In an interview with the right-wing Channel 14, Prime Minister Benjamin Netanyahu also recounts the decision-making process leading up to the strike to eliminate Hezbollah leader Hassan Nasrallah two months ago.
Netanyahu pushes back against those who claim he opposed it.
Opponents of the move told the security cabinet that a full-blown war with Iran could erupt and that the US would have to be notified ahead of the strike, he says. He says he rejected that condition.
Netanyahu says he stopped the cabinet meeting at that stage: “I said that I wanted to think about the matter of the war, and I said that I would get back to them. Some people breathed a sigh of relief because they thought that by time I come back, Nasrallah would at least disappear and go to some other hiding place.”
During his flight to New York in September, ahead of his speech to the United Nations, Netanyahu says he decided to take out Nasrallah. “I got on the Wing of Zion, which has a secure communication system.

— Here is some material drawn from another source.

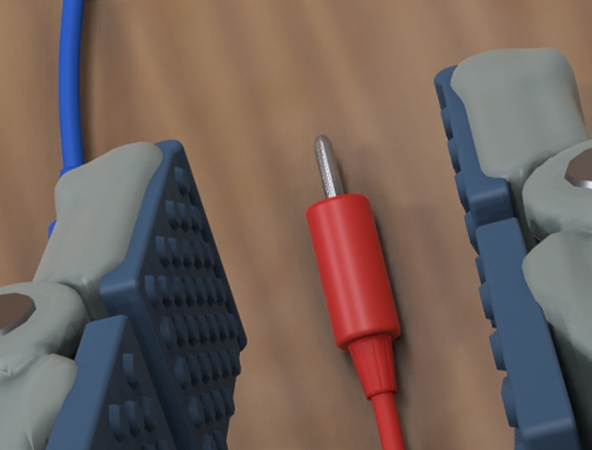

I slept for two hours, then I picked up the phone to the Defense Minister and the Chief of Staff and said: ‘I’ve decided. We’re going after him. We are taking all the risk, and it’s worth the risk.”
After landing in New York, Netanyahu convened the security cabinet by phone to approve the decision. “I said that the Americans can be informed, but more or less when the planes are already in the air.”
Netanyahu denies the theory that his trip to the UN was meant to trick Nasrallah into letting his guard down.